LONDON (Reuters) – Britain’s finance minister Jeremy Hunt will meet the bosses of top British banks next Tuesday to seek reassurance they can keep lending to the economy, four sources familiar with the matter said on Thursday.
HSBC, Barclays, Lloyds Banking Group, NatWest Group and Santander UK are expected to take part in the meeting, Sky News reported earlier.
“They meet regularly and discuss lots of issues – as you’d expect,” one of the sources told Reuters.
“They’re fairly relaxed and unstructured meetings.”
NatWest, Santander and Barclays declined to comment, while HSBC and Lloyds did not immediately respond to Reuters’ request for comment.
In a bid to bolster London’s competitiveness as a global financial centre post-Brexit, the Treasury has set out a series of reforms and is regularly meeting with members of the financial industry to gauge effectiveness of those plans, one source with direct knowledge told Reuters.

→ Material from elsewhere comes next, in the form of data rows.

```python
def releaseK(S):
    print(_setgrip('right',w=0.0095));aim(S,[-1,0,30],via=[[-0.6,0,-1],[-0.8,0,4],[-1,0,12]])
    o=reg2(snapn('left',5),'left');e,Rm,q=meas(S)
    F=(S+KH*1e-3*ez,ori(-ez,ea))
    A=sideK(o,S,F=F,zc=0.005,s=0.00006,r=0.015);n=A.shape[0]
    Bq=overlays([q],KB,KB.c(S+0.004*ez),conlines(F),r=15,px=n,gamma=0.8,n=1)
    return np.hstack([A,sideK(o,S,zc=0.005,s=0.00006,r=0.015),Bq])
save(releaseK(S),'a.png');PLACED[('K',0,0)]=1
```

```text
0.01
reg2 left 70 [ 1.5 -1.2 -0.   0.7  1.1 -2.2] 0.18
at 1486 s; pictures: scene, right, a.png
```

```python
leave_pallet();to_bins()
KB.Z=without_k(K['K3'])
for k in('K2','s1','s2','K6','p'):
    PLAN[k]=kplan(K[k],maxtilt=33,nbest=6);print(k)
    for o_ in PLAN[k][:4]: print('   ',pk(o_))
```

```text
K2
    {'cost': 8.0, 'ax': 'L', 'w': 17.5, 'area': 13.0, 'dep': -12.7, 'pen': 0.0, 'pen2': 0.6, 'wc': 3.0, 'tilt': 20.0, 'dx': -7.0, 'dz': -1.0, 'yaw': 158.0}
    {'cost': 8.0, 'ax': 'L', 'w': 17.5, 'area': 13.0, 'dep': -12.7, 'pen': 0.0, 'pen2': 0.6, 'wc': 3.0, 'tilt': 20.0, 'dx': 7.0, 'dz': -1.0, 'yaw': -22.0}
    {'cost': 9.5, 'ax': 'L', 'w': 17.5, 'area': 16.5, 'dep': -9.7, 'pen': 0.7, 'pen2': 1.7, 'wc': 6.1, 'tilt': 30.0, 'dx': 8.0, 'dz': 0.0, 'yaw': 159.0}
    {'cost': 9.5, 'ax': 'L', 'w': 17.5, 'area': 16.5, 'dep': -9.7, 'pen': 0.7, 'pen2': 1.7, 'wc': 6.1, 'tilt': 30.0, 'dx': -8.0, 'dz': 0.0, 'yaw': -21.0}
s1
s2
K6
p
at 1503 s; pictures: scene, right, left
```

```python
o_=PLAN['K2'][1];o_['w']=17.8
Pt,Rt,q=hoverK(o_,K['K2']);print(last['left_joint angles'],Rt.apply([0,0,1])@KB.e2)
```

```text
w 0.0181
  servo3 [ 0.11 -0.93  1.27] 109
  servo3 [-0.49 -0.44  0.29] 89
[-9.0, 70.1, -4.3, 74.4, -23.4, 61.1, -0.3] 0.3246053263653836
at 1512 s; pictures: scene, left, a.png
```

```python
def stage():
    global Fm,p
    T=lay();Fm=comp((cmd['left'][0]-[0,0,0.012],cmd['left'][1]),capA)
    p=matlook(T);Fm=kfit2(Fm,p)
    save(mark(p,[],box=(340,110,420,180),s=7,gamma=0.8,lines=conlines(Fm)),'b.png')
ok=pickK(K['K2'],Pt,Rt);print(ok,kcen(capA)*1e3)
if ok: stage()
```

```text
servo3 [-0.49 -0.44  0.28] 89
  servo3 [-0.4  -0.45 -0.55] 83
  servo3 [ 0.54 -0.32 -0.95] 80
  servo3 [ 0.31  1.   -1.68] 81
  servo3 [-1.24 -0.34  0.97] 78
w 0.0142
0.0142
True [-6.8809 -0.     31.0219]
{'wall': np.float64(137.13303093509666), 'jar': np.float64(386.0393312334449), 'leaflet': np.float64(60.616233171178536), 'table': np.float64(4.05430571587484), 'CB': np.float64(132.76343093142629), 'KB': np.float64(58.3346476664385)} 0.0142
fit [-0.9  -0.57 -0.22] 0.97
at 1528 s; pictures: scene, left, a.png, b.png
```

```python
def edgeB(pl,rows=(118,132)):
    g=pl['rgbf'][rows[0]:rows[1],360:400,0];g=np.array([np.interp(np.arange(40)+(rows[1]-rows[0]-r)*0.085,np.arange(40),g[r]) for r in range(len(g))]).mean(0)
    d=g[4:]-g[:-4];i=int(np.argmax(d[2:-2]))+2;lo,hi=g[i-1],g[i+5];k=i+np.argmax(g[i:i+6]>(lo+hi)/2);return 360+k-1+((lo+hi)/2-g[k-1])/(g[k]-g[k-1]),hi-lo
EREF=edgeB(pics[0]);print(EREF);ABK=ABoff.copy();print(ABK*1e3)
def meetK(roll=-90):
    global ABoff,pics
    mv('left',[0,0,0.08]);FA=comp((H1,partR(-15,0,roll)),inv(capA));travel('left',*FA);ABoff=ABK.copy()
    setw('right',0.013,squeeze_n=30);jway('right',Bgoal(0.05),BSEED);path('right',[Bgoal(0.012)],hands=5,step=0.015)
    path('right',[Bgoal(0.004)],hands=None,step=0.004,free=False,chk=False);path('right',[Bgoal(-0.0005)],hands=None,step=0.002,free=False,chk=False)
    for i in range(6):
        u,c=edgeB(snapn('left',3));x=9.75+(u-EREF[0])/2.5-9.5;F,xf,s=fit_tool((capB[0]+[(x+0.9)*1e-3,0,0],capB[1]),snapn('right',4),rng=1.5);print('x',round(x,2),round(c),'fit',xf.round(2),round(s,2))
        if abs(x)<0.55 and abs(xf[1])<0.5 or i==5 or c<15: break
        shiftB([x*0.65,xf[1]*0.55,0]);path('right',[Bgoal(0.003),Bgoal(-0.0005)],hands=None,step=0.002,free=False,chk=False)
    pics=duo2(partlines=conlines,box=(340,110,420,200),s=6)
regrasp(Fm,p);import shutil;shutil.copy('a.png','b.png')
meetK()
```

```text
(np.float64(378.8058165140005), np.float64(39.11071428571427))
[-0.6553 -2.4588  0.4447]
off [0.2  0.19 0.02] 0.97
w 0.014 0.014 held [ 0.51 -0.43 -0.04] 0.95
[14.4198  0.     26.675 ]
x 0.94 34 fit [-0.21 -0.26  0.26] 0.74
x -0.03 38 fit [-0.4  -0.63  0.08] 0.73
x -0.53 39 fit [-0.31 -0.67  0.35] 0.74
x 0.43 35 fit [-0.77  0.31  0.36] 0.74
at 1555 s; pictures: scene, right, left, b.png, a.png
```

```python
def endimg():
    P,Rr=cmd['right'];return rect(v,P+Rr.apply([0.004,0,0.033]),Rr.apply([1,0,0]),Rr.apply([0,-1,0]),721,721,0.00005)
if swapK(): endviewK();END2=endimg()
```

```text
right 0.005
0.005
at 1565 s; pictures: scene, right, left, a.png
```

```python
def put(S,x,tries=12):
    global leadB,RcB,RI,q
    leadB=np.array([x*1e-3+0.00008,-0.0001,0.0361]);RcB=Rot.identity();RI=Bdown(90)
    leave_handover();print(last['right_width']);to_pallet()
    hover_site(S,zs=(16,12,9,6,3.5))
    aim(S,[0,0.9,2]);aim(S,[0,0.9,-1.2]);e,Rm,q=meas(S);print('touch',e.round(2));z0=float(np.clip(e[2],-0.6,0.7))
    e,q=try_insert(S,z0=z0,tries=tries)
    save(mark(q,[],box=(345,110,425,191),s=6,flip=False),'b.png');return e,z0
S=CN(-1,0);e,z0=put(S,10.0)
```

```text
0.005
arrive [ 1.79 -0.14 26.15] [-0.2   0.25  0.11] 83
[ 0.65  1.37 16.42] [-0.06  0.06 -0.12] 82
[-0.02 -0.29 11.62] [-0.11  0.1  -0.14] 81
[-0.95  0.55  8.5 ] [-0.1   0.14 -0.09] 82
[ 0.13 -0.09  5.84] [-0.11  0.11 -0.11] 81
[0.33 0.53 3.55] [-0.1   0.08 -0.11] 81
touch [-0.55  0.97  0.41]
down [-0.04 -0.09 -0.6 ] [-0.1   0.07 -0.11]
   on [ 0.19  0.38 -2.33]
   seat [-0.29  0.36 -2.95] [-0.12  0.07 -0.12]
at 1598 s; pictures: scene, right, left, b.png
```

Sky News said the meeting will also include the London Stock Exchange as it battles against New York to attract company listings. LSEG did not immediately respond to a Reuters request for comment.
Further reforms to boost investment are expected from Hunt when he presents his budget in March, and the government typically sounds out market participants ahead of such events.
Sky said Tuesday’s meeting would discuss concerns over the valuations of some banks, which have seen their share prices retreat in recent months.
Barclays shares, for example, have lost around 22% in value in the last 12 months, compared with a 8.5% drop in the FTSE 350 banking index and a 4% decline in the FTSE 100.
Two industry sources played down the idea that the drop in UK bank share prices had motivated the Chancellor to convene the meeting, or that this had had a direct bearing on banks’ appetite to lend into Britain’s economy.
One of those sources rejected any suggestion banks were failing to meet demand to borrow due to weakened share prices.
But lower share prices do have implications for shareholder returns, analysts have pointed out, meaning bank bosses could be tempted to channel greater proportions of capital into investor payouts or stock buybacks rather than loans or mortgages.
The Bank of England has repeatedly said that Britain’s banks were capitalised well enough to keep lending to households and businesses.